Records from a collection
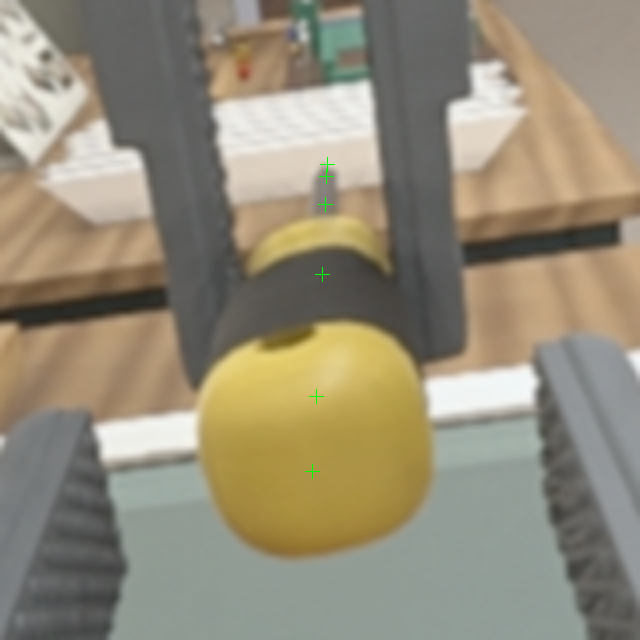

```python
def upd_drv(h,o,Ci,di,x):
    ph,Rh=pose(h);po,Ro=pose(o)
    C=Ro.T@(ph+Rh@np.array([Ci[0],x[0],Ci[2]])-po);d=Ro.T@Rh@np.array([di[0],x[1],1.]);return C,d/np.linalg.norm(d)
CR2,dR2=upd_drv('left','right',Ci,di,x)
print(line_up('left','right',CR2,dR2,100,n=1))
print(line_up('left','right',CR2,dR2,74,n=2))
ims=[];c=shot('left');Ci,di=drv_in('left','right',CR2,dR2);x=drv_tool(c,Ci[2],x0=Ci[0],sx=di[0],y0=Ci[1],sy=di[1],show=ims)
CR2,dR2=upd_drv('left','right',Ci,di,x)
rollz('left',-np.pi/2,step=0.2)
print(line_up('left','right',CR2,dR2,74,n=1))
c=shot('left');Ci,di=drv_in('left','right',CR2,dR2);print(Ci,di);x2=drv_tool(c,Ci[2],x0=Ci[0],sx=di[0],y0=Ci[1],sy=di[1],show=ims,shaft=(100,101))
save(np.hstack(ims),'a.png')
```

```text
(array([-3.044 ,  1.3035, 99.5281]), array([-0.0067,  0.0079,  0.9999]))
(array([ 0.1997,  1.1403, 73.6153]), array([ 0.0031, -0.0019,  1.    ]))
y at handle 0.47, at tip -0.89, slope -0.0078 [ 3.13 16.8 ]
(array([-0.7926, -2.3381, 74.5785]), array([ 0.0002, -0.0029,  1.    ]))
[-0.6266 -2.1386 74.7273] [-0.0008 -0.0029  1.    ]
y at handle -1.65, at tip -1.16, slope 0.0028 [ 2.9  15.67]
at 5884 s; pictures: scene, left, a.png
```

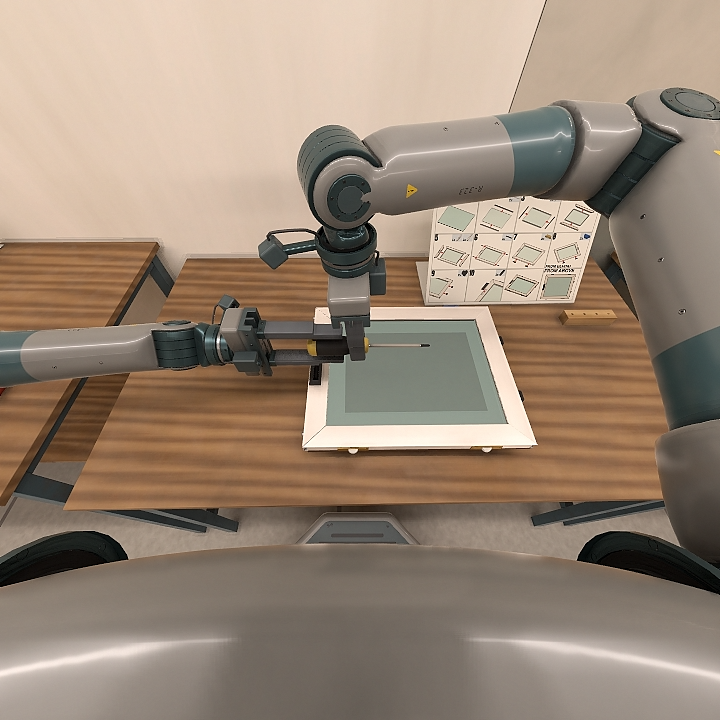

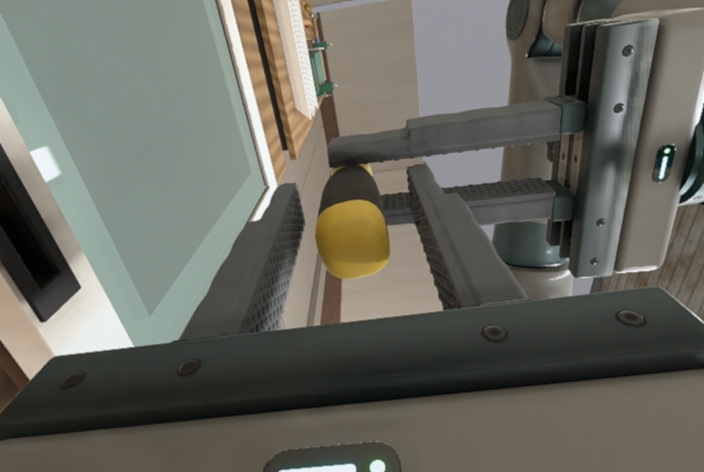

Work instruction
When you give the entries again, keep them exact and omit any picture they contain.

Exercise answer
```python
def upd_drv(h,o,Ci,di,x):
    ph,Rh=pose(h);po,Ro=pose(o)
    C=Ro.T@(ph+Rh@np.array([Ci[0],x[0],Ci[2]])-po);d=Ro.T@Rh@np.array([di[0],x[1],1.]);return C,d/np.linalg.norm(d)
CR2,dR2=upd_drv('left','right',Ci,di,x)
print(line_up('left','right',CR2,dR2,100,n=1))
print(line_up('left','right',CR2,dR2,74,n=2))
ims=[];c=shot('left');Ci,di=drv_in('left','right',CR2,dR2);x=drv_tool(c,Ci[2],x0=Ci[0],sx=di[0],y0=Ci[1],sy=di[1],show=ims)
CR2,dR2=upd_drv('left','right',Ci,di,x)
rollz('left',-np.pi/2,step=0.2)
print(line_up('left','right',CR2,dR2,74,n=1))
c=shot('left');Ci,di=drv_in('left','right',CR2,dR2);print(Ci,di);x2=drv_tool(c,Ci[2],x0=Ci[0],sx=di[0],y0=Ci[1],sy=di[1],show=ims,shaft=(100,101))
save(np.hstack(ims),'a.png')
```

```text
(array([-3.044 ,  1.3035, 99.5281]), array([-0.0067,  0.0079,  0.9999]))
(array([ 0.1997,  1.1403, 73.6153]), array([ 0.0031, -0.0019,  1.    ]))
y at handle 0.47, at tip -0.89, slope -0.0078 [ 3.13 16.8 ]
(array([-0.7926, -2.3381, 74.5785]), array([ 0.0002, -0.0029,  1.    ]))
[-0.6266 -2.1386 74.7273] [-0.0008 -0.0029  1.    ]
y at handle -1.65, at tip -1.16, slope 0.0028 [ 2.9  15.67]
at 5884 s; pictures: scene, left, a.png
```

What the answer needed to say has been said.